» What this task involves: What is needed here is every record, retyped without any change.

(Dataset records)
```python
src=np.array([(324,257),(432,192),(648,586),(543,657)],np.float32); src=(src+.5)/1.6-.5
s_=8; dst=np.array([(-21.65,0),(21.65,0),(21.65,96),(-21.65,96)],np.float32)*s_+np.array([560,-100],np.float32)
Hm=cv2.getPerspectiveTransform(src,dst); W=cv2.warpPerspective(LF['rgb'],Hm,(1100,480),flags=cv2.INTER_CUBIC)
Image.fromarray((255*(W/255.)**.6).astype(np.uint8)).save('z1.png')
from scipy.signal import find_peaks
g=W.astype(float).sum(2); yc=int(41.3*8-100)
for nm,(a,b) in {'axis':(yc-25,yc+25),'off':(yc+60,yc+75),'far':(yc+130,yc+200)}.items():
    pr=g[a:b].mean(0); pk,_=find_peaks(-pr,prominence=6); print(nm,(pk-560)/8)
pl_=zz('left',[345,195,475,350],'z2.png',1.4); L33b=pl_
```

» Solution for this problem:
```python
src=np.array([(324,257),(432,192),(648,586),(543,657)],np.float32); src=(src+.5)/1.6-.5
s_=8; dst=np.array([(-21.65,0),(21.65,0),(21.65,96),(-21.65,96)],np.float32)*s_+np.array([560,-100],np.float32)
Hm=cv2.getPerspectiveTransform(src,dst); W=cv2.warpPerspective(LF['rgb'],Hm,(1100,480),flags=cv2.INTER_CUBIC)
Image.fromarray((255*(W/255.)**.6).astype(np.uint8)).save('z1.png')
from scipy.signal import find_peaks
g=W.astype(float).sum(2); yc=int(41.3*8-100)
for nm,(a,b) in {'axis':(yc-25,yc+25),'off':(yc+60,yc+75),'far':(yc+130,yc+200)}.items():
    pr=g[a:b].mean(0); pk,_=find_peaks(-pr,prominence=6); print(nm,(pk-560)/8)
pl_=zz('left',[345,195,475,350],'z2.png',1.4); L33b=pl_
```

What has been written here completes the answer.